The classes I’ve taken challenge you to widen your scope of knowledge and habits of thinking. For example, in Adam Romero’s class we learned to expand the way in which we think of time and our sense of temporality. It's almost like science fiction. And that's one of the greatest things about it. Like in Shannon Cram’s class, we talked a lot about the kind subject matter that you might see in shows such as Black Mirror, which has a lot to do with the darker aspects of technology in society. So, it helps us to think about the beneficial side and how we can improve technology, so that we don't go down this dark path. These classes allow us to think about things that humanity as a whole, right now, is having trouble reckoning with.
What should students considering the STS major know?
This major is fun, especially for someone like me who thinks in terms of data and numbers. It's been great to get to be creative and think for myself. STS can really apply to anything in life because the study of technology here is more about exploring how science can help better society.

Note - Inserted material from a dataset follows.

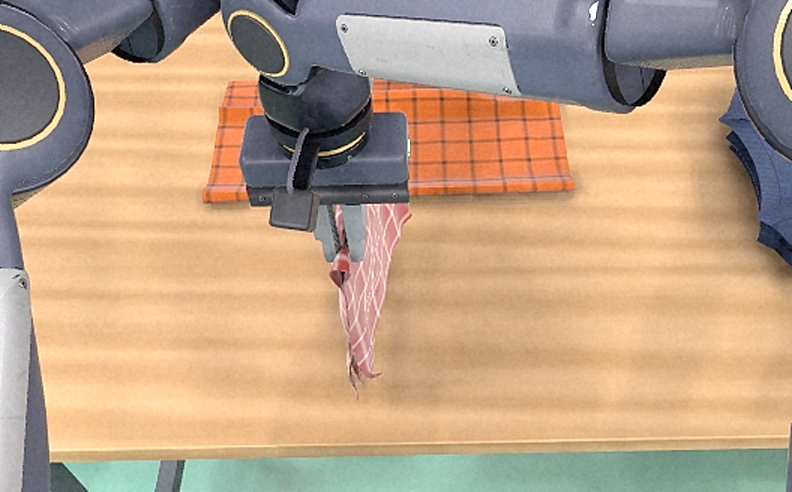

Know that you can take the things that you find interesting the world into STS. Think about how science, technology and society impact yourself, your Community, the world—then you can really think about how you can apply yourself to the major. And don't lose your art, because what else do we do a lot of this stuff for!
STS is like studying real life science fiction, with real life applications. It provides an interdisciplinary avenue that’s applicable to many different fields of industry or lifestyles so students can apply their interests in STS to create the world that they want to exist in or the life that they wish to live.